Mabel Snyder

  
       My parents, Frank and Margaret (Hart) Snyder, were married in 1903. They
     made their home at Hackberry Springs on the Brownback ranch where my father
     worked.
       I was born at home in 1907 on my sister Agnes' third birthday. As my sister
     Eva was only twenty months old, we 3 girls were almost like triplets. When
     my 3 brothers were born, Alfred in 1909, Earl in 1911, and Wilbur in 1913,
     we had a lively household. We only had 4 rooms. Our house stood on a hill
     by the creek, on the main road. We had many good times playing in the creek,
     canyons, and climbing trees. After a rain, we always watched the buggies
     and wagons cross the creek. After one flood, it was awful to see Mr. Goff,
     salesman for the Raleigh Products, lose his fine horses and buggy as they
     rolled over and over in the swift current. Luckily his wife floated out to
     the other side as her winter plush coat made a "life jackt" for her. She
     had to walk a mile south to the neighbors to spend the night. He stayed
     with the neighbors west of us. When people were fortunate enough to have
     cars, my father pulled many of them across the creek after a rain. We
     children had a big thrill when Mr. Brownback gave us our first ride in a
     car, his big Lexington sedan.
       We three girls attended our first school at Hackberry in 1912, in a
     schoolhouse that my father and neighbors built. Lula Lukens was our teacher.
     We really had a noisy school when all 15 of us had the Whooping Cough. In
     1917, Hackberry District built a new standard school. Grace McMurtrey was
     our teacher. The pupils were Harts, Snyders, Hadas, Vanamans, and Roberts.

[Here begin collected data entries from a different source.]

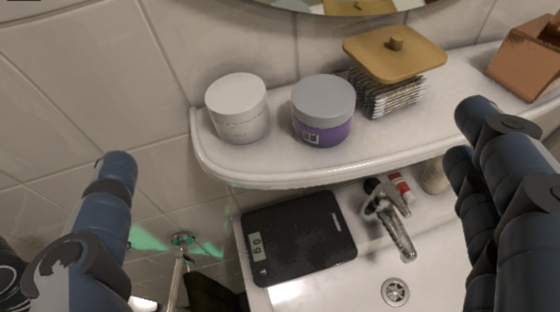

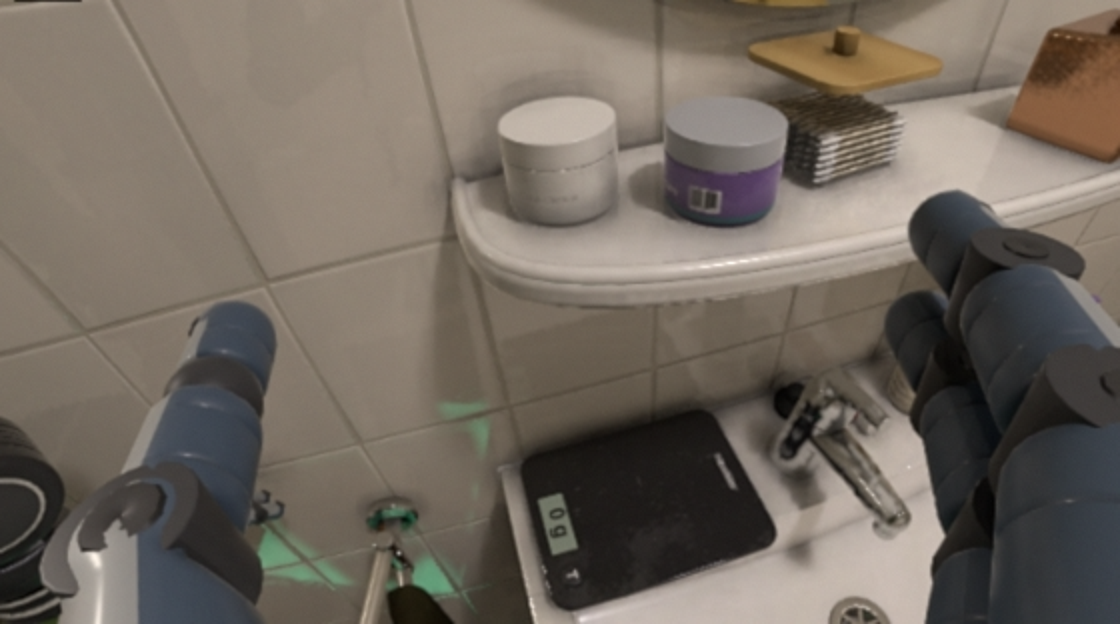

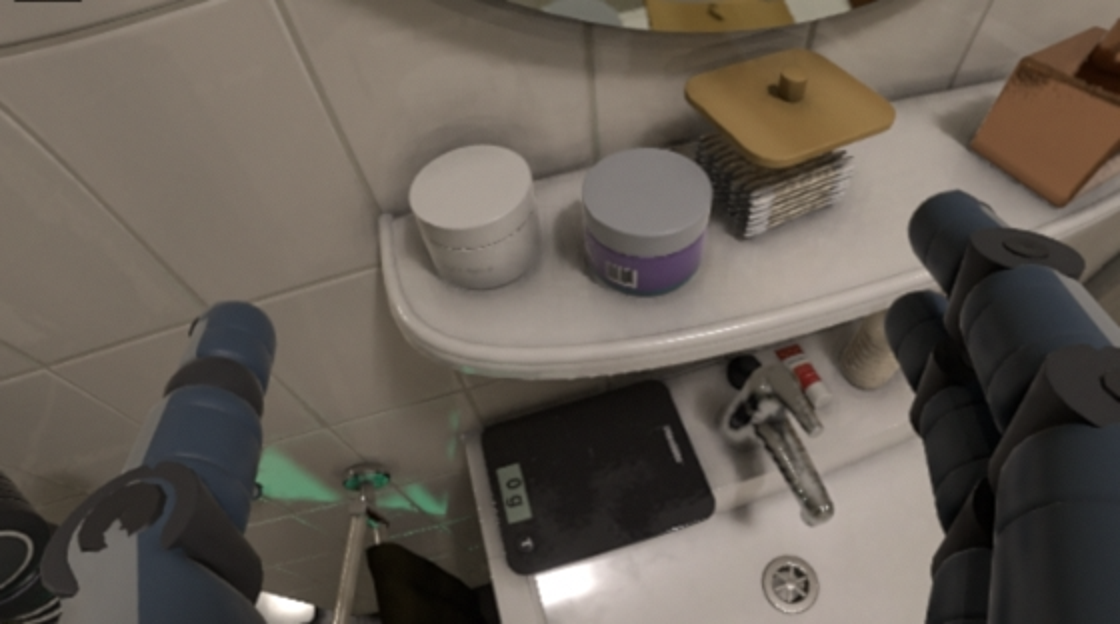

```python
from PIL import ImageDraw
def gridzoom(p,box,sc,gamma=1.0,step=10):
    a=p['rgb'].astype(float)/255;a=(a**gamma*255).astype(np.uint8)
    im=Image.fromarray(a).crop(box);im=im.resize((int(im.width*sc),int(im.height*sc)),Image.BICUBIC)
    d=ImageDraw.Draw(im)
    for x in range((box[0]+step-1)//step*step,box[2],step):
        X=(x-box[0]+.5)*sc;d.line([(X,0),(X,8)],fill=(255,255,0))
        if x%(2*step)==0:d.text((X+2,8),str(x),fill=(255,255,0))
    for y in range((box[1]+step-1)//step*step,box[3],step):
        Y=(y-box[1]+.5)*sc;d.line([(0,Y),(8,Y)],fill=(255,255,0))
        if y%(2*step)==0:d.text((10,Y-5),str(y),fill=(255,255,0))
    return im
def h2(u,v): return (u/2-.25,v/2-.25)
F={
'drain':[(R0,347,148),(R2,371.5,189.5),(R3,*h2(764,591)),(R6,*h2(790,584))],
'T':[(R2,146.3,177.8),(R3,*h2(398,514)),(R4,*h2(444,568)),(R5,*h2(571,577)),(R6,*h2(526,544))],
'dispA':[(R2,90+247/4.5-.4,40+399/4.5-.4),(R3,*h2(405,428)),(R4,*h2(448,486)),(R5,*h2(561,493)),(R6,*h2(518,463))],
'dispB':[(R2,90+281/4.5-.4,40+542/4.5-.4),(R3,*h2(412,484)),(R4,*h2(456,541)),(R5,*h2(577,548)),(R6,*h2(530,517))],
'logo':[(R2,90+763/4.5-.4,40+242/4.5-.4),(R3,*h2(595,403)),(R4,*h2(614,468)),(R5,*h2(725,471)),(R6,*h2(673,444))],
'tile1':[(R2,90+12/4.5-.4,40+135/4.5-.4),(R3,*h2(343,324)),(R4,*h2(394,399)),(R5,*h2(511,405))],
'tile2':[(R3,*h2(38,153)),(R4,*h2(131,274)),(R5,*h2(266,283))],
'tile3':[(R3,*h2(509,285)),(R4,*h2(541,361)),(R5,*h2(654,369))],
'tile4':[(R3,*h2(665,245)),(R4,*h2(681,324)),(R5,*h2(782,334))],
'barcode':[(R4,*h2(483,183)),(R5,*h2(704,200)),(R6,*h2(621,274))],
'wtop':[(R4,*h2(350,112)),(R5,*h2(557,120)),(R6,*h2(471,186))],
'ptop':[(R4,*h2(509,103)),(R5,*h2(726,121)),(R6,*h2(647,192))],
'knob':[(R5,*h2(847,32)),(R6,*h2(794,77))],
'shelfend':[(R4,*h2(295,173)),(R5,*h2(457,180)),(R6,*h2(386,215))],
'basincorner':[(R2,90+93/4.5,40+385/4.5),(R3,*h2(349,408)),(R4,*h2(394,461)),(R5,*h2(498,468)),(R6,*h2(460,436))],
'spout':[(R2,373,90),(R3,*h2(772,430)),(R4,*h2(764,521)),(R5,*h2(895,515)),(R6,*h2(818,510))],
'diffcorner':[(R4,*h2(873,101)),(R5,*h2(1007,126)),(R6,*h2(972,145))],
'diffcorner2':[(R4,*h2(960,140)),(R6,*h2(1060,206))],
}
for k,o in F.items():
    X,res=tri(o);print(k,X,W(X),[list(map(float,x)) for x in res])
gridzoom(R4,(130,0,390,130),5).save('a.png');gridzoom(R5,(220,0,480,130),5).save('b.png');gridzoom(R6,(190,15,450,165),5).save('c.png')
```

     In 1919, at the Hardtner Fair, we children saw our first airplane, the same
     day my brother Bethel was born. In 1921 I graduated from Hackberry with
     Adela Thom as my teacher.
       After graduating from Hardtner High SChool in 1925, I attended Emporia
     State Teacher's college and received a 3 Year State Certificate. On my first
     day of teaching it was snowing, and I had one pupil, John McGrath. The
     Frank Smith children were absent because of their grandmother' death. This
     was at the Julian School - in February. After teaching 2 more years, I went
     back to emporia State and received a life certificate. Then I taught 3 years
     at Aetna and forty years in Comanche County. Twenty-nine years of this time
     I taught fifth and sixth grades at Coldwater. In 1954, I received a B.S.
     Degree in Elementary Education from Northwestern State College at Alva.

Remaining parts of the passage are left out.